"Forgotten Harbour" by Gordon Malherbe Hillman (first published in Ghost Stories, Aoril 1931; republished as "Town of Terror" in True Twilight Tales, Fall 1963; included in Phantom Perfumes and Other Shades: Memories of Ghost Stories Magazine, edited by Mike Ashley, 2000; included in The Ghost Slayers: Classic Tales of Occult Detection, edited by Mike Ashley, 2022)
I have a weak spot for occult detectives. I mean, you have a supernatural story and a detective story. all rolled into one...how can you go wrong? John silence, Jules de Grandin, Carnaki, Flaxman Lowe, Morris Klaw, Harry Escott, Martin Hesselius, Flaxman Lowe, Norton Vyse, Alymer Vance, Dr. Taverner, Semi-Dual, Miles Pennoyer, Simon Iff, John Thunstone, Lucius Leffing, Gees, Steve Harrison, and (of course) Carl Kolchak, and so many others...I love them all.
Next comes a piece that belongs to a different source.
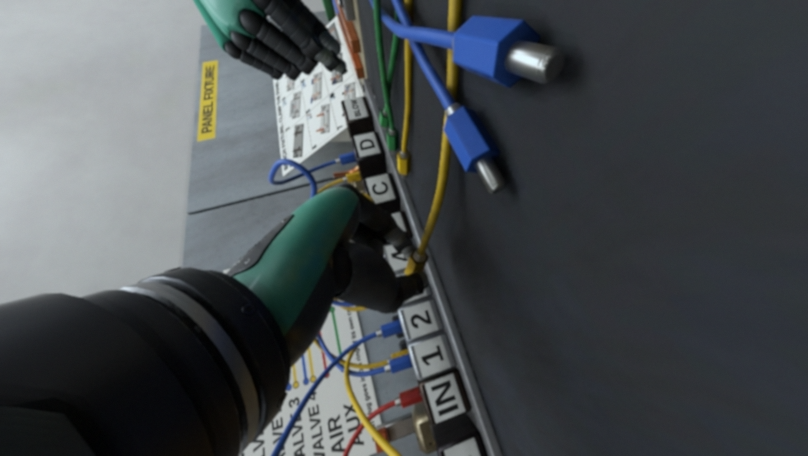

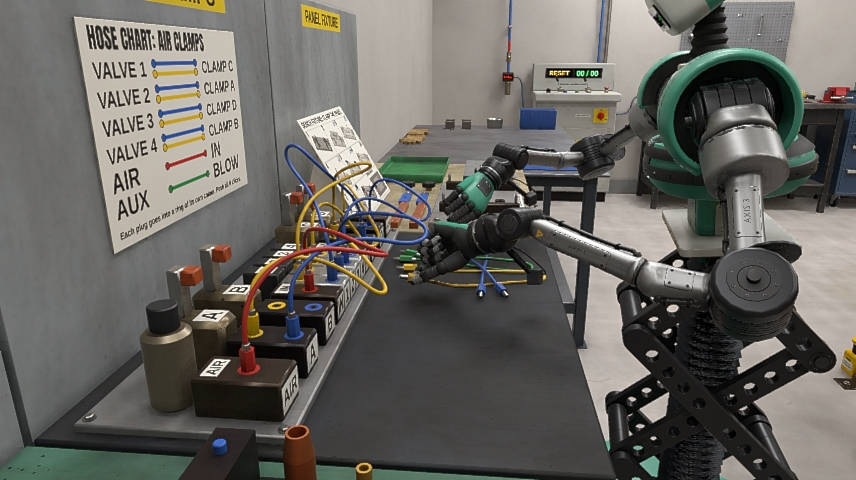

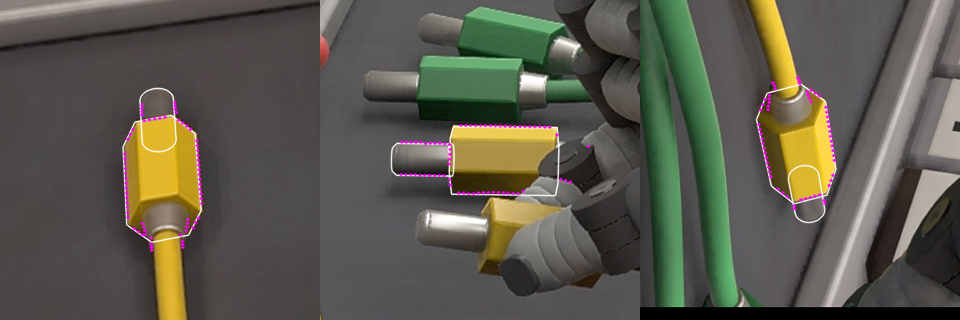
But there was one occult detective who had escaped my notice: Cranshawe (no first name given), created by Gordon Malherbe Hillman. Understandable, because he appeared in only two short stories, both in the somewhat forgettable Ghost Stories in 1931. Cranshawe is "the greatest american authority on poltergeists" and "a sort of psychic detective. The only one in America." Ghost Stories was one of the magazine published by physical fitness guru Bernarr Macfadden, who gave us Physical Culture, True Story, True Detective, True Romance, Photoplay, SPORT, and Liberty Magazine, among others. Ghost Stories was modelled on the "confession-style" of True Story, with early issues purporting to be fact-based articles, usually on an as-told-to basis, complemented with blurred double-image photographs supposedly of actual spectres. The magazine ran for 64 issues, from July 1926 to December 1931, with stories in later issues dropping most of the confessional facade.
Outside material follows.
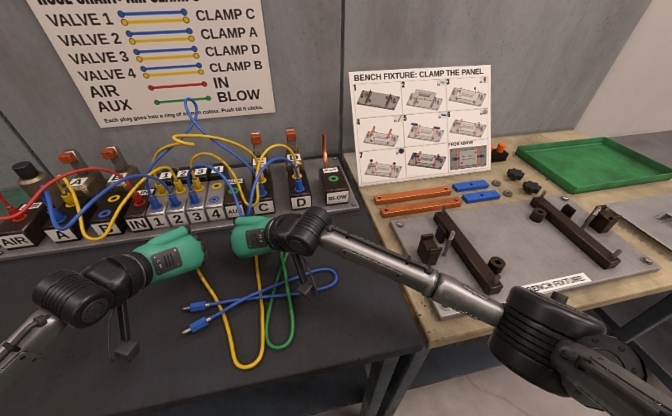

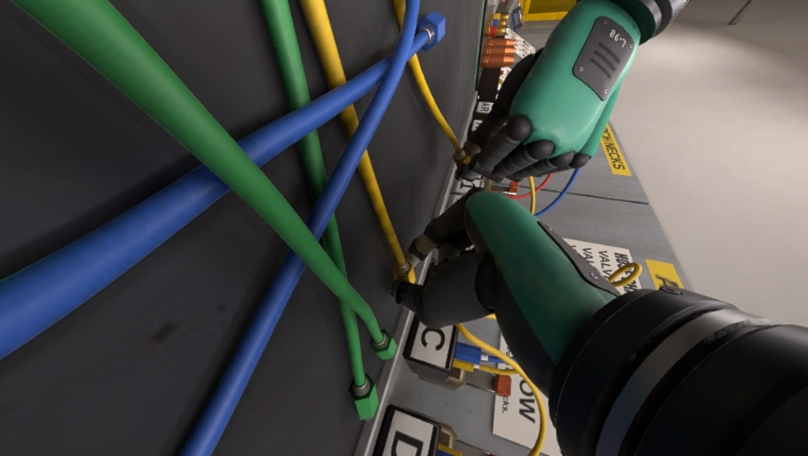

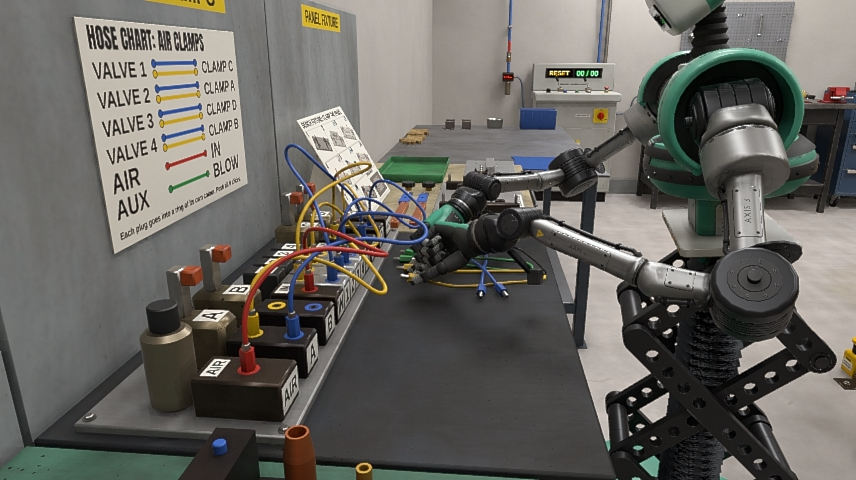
"Forgotten Harbour" is a small coastal town whose lighthouse has been popularly named the"Lighthouse of Death" due to an incident which happened a year before in which the lighthouse keeper and his assistant vanished, with no trace of their bodies ever being found. Since that time, call from the lighthouse has been received at the local telephone office each day at midnight; there is no one on the opposite line, only the thump, thump thump sound of a heavy cane moving across a floor, the same sound that had been made by the missing lighthouse keeper, a cripple. There are also two graves that appear at sunset, then mysteriously vanish. A strange, often invisible figure is seen, carrying a lantern, walking over the water. A horrific-looking head appears out of the dense fog. A ghost smashes through a lighthouse window and attempts to strangle a person. the townspeople are terrified. A steamship appears fated to crash outside the town, echoing a traffic accident from decades before. Can Cranshawe determine why all this is happening and stop it?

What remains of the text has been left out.